Canadian Embassy Closed, in the Name of Iranian People against Them

On September 7th, the Canadian government unexpectedly announced that it would close its embassy in Tehran and cut all diplomatic ties with Iran; at the same time, Canadian authorities gave five days to the Iranian diplomats in Ottawa to leave the country. Mr. Baird, Canada’s foreign affairs minister, offered various reasons for this decision: last November’s attack on the British Embassy in Tehran, “routinely [threatening] the existence of Israel,” Iran’s nuclear program, the Islamic regime’s support for the Assad’s regime in Syria, and the violence of human rights in Iran. This abrupt decision did not find any support among political figures except for Israeli Prime Minister Benjamin Netanyahu. We can see the decision is based on two different categories of reasons: the threats Iran present to global security, like its nuclear program and the dirty language about Israel, and human rights violations in Iran.
The first thing people learn in international relations is not to cut diplomatic ties with any country even during wartime. It is simple; the door toward conversation should be open. Throughout the last thirty years, in a very unusual situation in international relations, Iran and the US have been without any official diplomatic ties. As war talks between two countries have heated up, US General, James Mattis, suggested the necessity of opening a line of communication between the US and Iranian authorities to be able to contact Iranians under some urgent situation in order to prevent from an unwanted accident leading to a disastrous war. While even the countries that go to war keep their embassies open, the Canadian embassy that considers Iran a threat cuts its diplomatic ties. If the situation is that emergent, it is necessary keep the door to conversation open. Otherwise, this decision paves the road for the only other alternative, which is war. It is obvious that when you choose not to talk while you consider a state a threat to the global security, it means you should go to war; interestingly, the only political figure praised this decision was PM Netanyahu who consider a military attack as the only solution to the Iran’s nuclear program.
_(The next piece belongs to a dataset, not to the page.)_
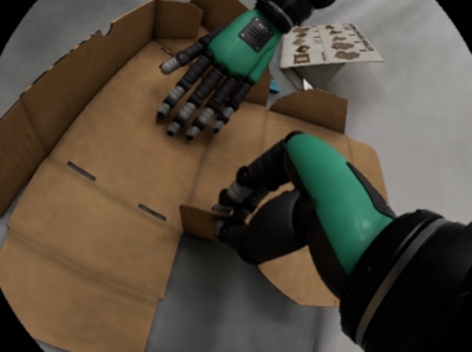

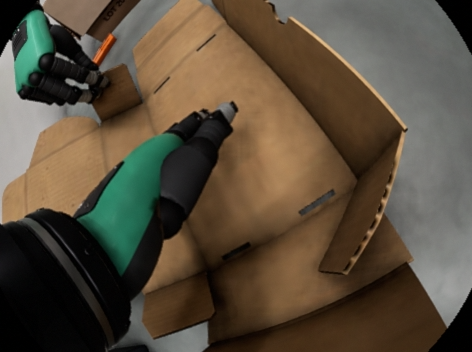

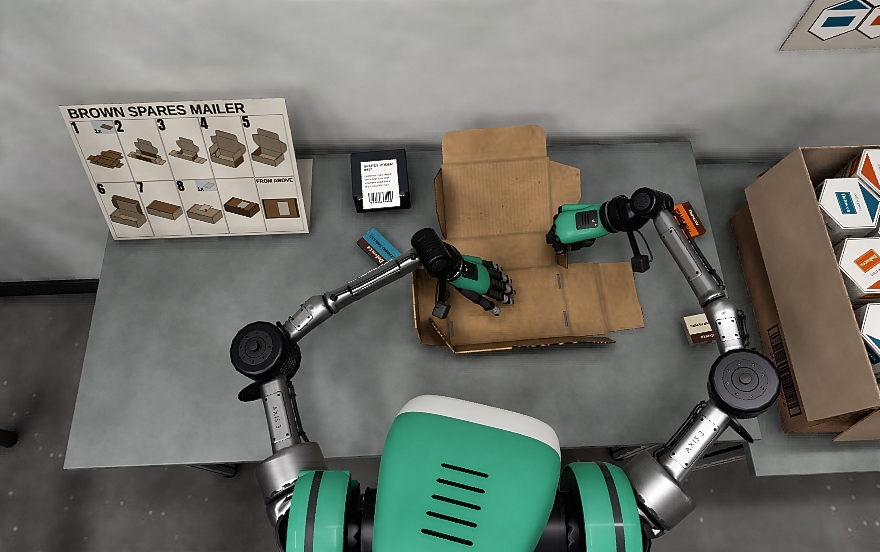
Regarding the human rights issues in Iran, the Canadian government consistently and rightly has criticized the Islamic Republic over its dreadful human rights record. Closing the embassy in Tehran, however, is no help to the human rights issues in Iran. The first victims of this act are Iranian people who intend to travel to Canada for a number of different reasons, whether medical, familial, or educational. With the embassy closed in Tehran, Iranians who intend to travel to Canada need to go to a third country to apply for a Canadian visa. They must travel to another country to get interviewed in the Canadian embassy there, then going back to Iran and waiting to get the results; it is a very costly and time-consuming process.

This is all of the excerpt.